The Problem With Prophets
One of the shared convictions of Judaism, Christianity, and Islam is that most of the men and women venerated as true prophets suffered, and in some cases were even martyred for their messages. That belief helps us answer the question “What is a prophet, anyway?”
If a prophet were someone God called to foretell the future, it wouldn’t make sense that they’d be punished and killed for making predictions. If a friend says, “I think in the next decade, such and such will happen,” our first instinct wouldn’t be to arrest him or her, but instead respond, “Well, we’ll just have to wait and see” or “Time will tell, won’t it?”
What made prophets in the past so troubling was that instead of foretelling the distant future, they saw the deeper truth underlying the present. People aren’t upset by someone predicting what will happen in 2525, but they are upset by someone speaking or writing about something disturbing that is just below the surface in 2024. The familiar adage—“Don’t shoot me; I’m just the messenger” could as well be amended to “Don’t punish me; I’m just a prophet.”
That’s the meaning of Jesus’ words “A prophet is without honor in his hometown,” a saying that Mohammad as well as Amos, Isaiah, Jeremiah, and John the Baptist could have uttered. In fact, in the traditions of Judaism, Christianity, and Islam, if prophets’ messages were well-received, these prophets were almost always exposed later as false messengers.
A person closer to our time whom now millions consider to be a true prophet is Franz Jagerstatter, an Austrian farmer who was drafted into Hitler’s army in WWII. Jagerstatter didn’t intend to be a prophet; in fact, he wasn’t initially opposed to serving in the military.
Everything changed one night in 1938, when he had a disturbing dream. In his dream, he saw joyful Germans and Austrians boarding a train for a pleasurable outing. Everything about the image was bright and sunny, until he heard a voice saying, “This train is headed for hell.”
If you’re like me, when I wake from a nightmare, I’m happy to dismiss the dream as just that—only a dream. Jagerstatter was different. When he awoke, this simple farmer understood that the dream was about Hitler and Nazism. When he was called up to serve in the army, he refused. He stated his reason: he couldn’t be part of Nazism because he was a Christian.
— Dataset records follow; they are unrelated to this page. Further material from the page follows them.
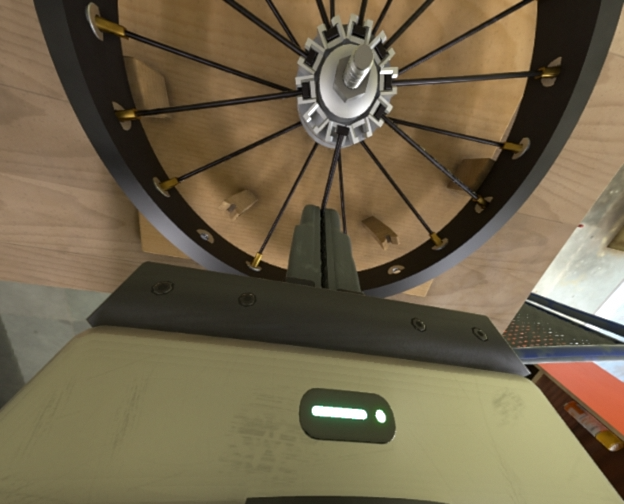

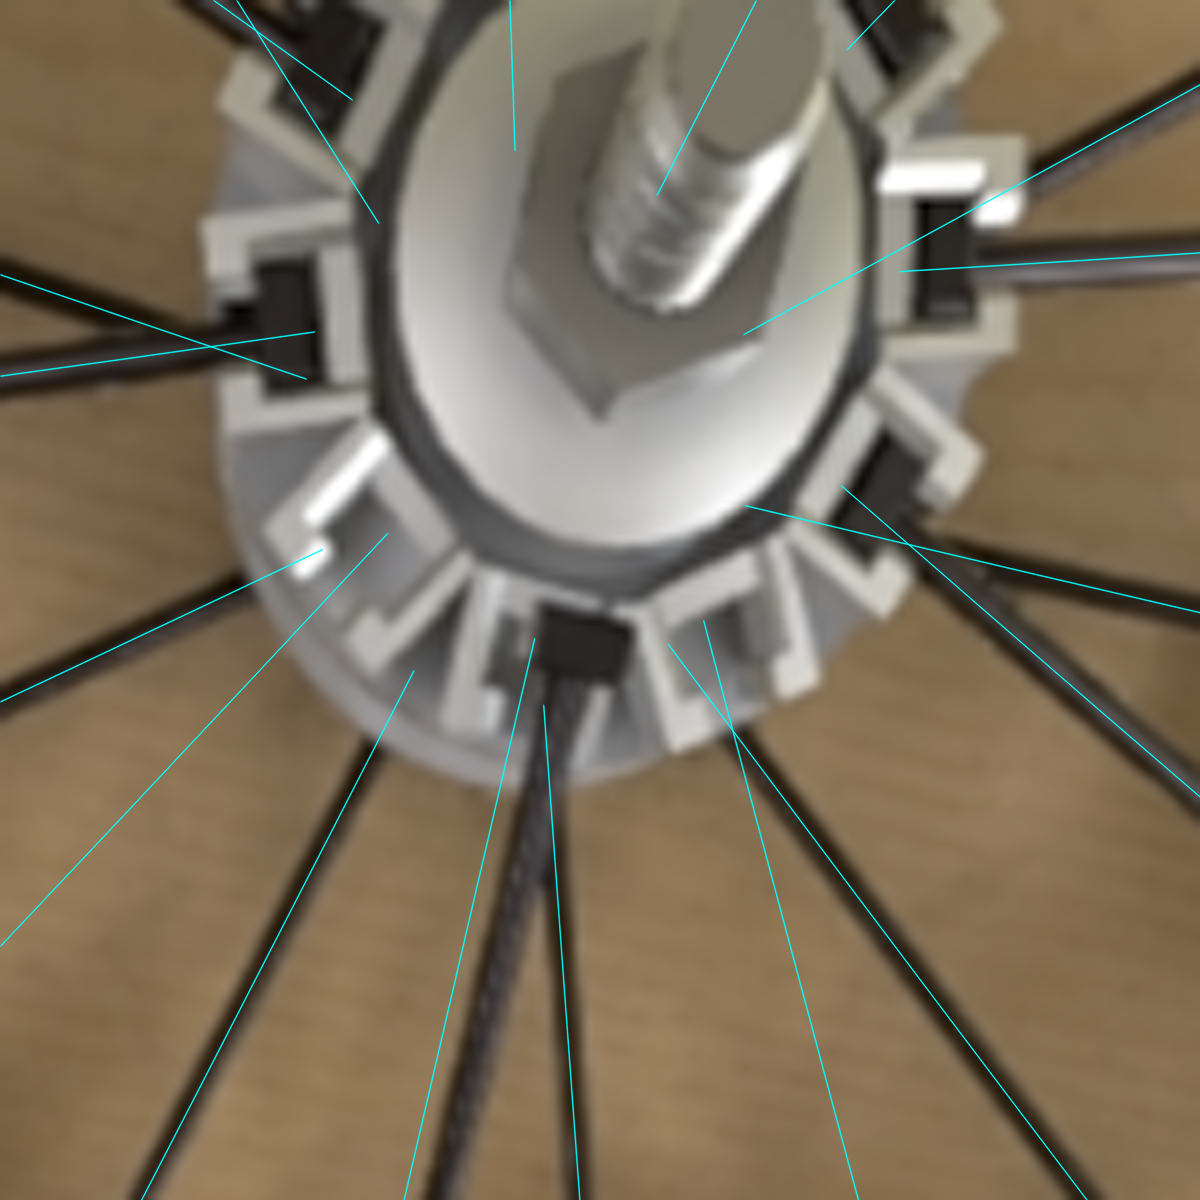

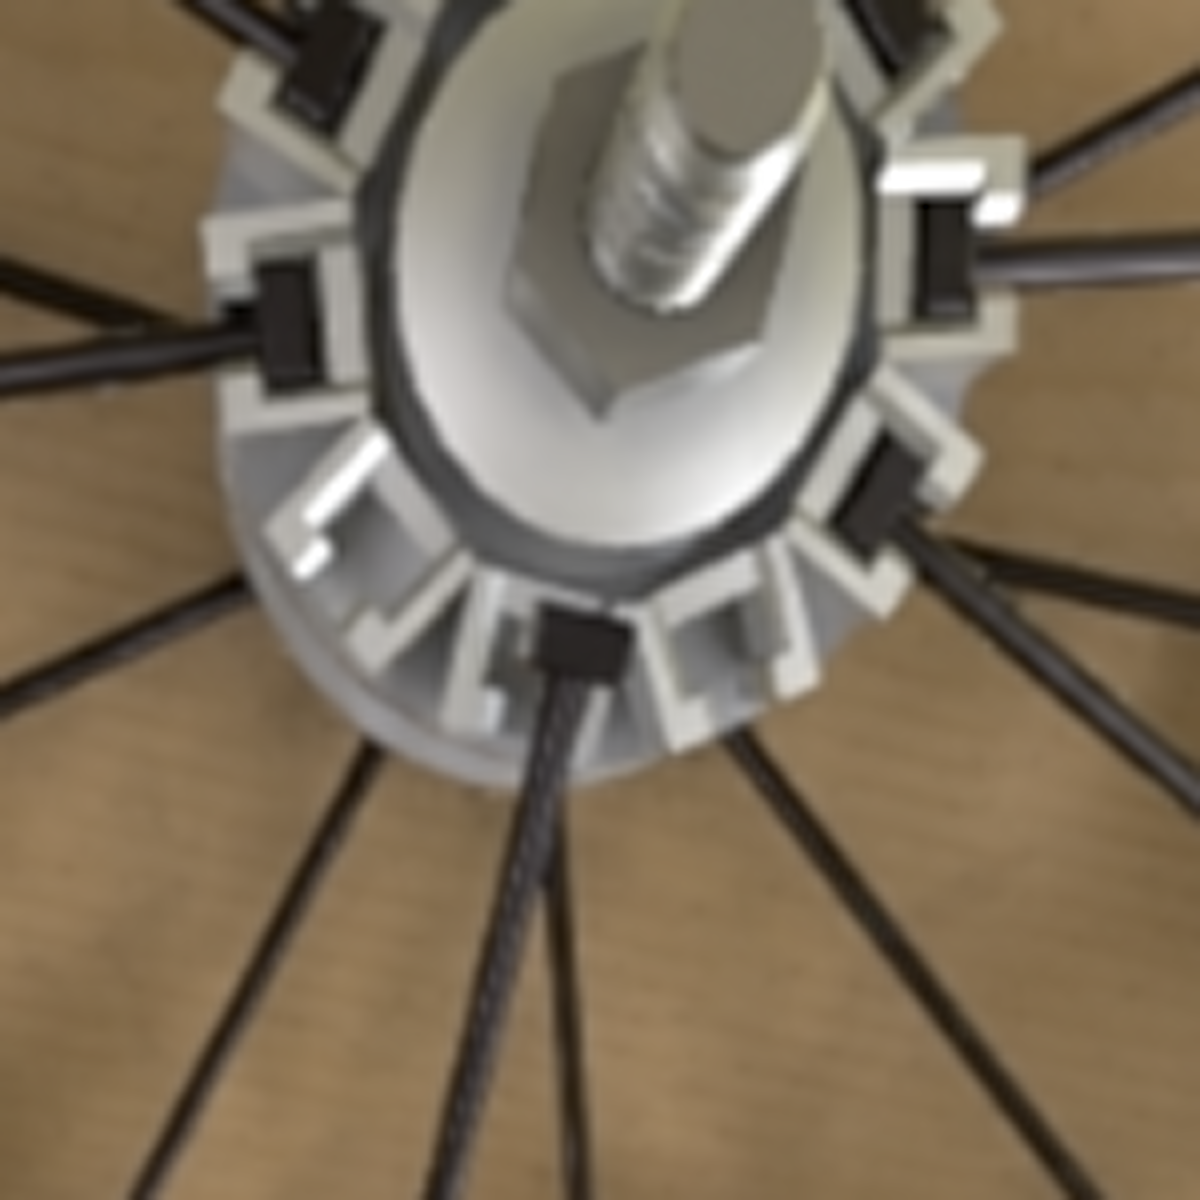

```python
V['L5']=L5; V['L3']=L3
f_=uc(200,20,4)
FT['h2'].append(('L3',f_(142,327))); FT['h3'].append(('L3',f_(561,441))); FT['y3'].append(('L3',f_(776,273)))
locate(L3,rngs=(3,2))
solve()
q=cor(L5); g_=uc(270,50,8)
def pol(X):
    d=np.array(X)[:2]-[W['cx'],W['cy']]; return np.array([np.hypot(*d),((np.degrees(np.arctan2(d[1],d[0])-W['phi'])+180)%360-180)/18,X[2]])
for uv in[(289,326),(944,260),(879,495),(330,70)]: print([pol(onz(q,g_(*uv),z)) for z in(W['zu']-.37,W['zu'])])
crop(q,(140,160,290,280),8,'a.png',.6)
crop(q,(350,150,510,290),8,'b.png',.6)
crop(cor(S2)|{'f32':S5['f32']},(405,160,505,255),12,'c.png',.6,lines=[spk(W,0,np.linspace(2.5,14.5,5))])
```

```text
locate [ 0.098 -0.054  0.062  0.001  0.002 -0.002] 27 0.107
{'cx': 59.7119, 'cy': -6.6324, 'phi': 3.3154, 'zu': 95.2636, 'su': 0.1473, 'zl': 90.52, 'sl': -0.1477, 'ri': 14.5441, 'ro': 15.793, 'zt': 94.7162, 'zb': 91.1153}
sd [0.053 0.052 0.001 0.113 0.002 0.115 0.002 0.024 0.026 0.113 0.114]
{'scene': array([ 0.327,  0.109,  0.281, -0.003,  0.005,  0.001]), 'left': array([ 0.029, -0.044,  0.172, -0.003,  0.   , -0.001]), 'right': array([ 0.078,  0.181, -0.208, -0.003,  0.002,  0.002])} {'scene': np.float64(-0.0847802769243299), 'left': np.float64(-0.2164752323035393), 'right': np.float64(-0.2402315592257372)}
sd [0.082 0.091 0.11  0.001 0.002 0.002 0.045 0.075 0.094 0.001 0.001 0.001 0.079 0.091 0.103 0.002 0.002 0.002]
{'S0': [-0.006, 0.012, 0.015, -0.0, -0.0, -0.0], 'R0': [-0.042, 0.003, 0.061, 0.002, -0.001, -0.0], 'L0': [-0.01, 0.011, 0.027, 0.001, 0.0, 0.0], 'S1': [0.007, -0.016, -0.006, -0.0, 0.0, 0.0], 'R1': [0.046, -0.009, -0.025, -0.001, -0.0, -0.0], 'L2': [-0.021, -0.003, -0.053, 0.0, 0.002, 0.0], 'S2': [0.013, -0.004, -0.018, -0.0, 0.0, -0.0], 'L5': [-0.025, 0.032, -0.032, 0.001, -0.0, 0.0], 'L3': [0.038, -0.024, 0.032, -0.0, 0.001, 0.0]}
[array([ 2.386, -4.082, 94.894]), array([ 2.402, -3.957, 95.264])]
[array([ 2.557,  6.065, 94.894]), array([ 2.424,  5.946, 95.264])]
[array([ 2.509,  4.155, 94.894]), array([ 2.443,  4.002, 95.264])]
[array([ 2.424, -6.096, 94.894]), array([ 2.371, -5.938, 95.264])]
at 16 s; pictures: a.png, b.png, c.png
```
Jagerstatter’s hometown responded just as Jesus had forewarned. They assumed Jagerstatter was stubborn; then the more he persisted, they believed he was crazy. When he was arrested, his wife, children, and other relatives pleaded with him to not be selfish, to think of his family. His priest also tried to convince him that his Christian duty was to serve in the army. Jagerstatter stayed true to his dream. Even when he was offered the chance to serve as medic in the army, he refused on Christian principles.
Hitler wasn’t going to allow Jagerstatter’s protest. He was tried and sentenced to be hanged. Last-minutes efforts to convince him to change his mind failed. When he died in 1943, his village wanted to forget about the crazy man who’d shamed his family and the town’s reputation. Jaggerstatter was no prophet; he was simply a looney.
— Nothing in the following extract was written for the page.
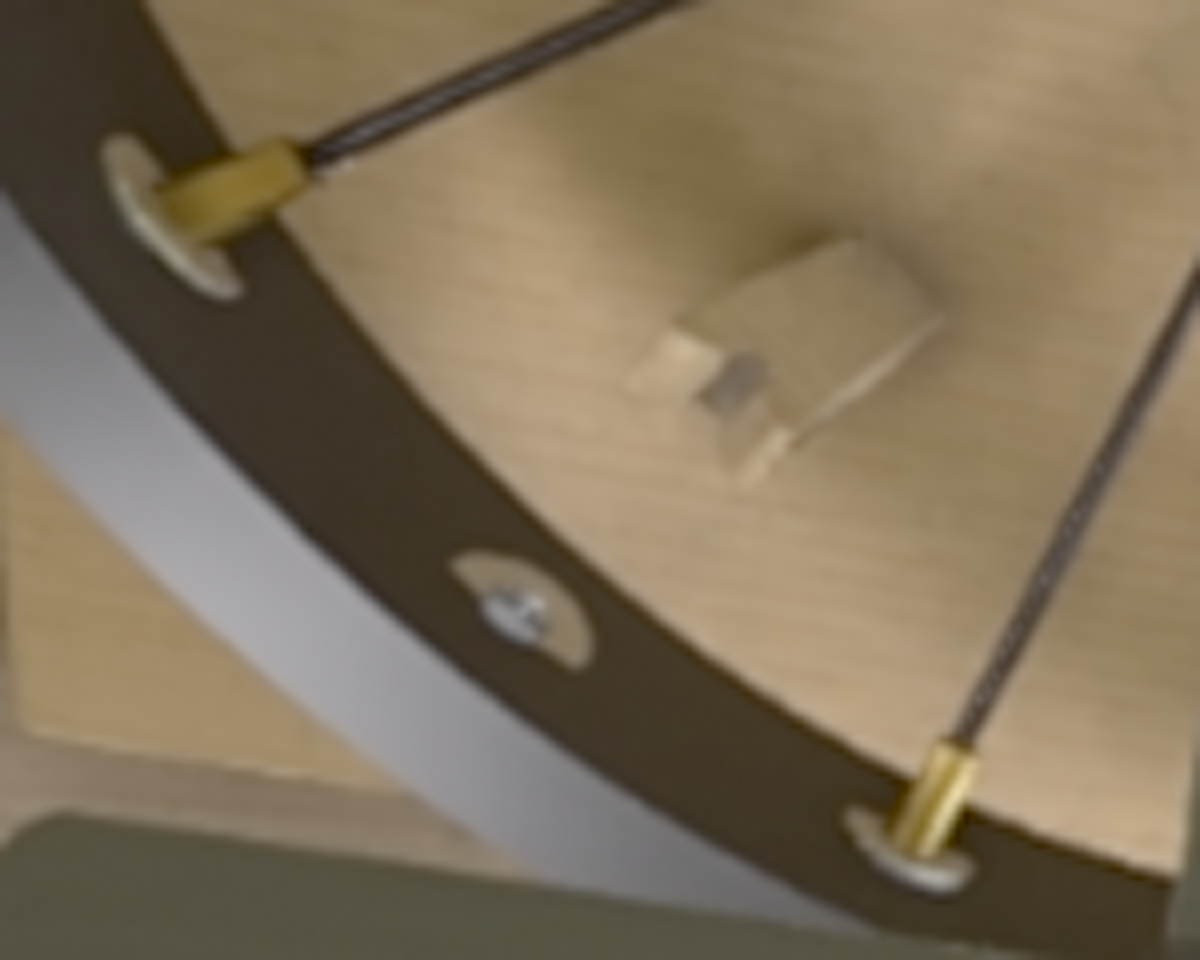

In 2007, the town of Radegund was given a second chance to rethink their verdict of Jaggerstatter. That was when the Catholic Church recognized Jagerstatter as a blessed person, the step just below sainthood. His hometown will now likely become a pilgrimage site.
If true prophets aren’t honored in their own towns, it’s also true that they’re usually not honored in their own time. That leaves us with the disturbing question: who in our midst is a true prophet?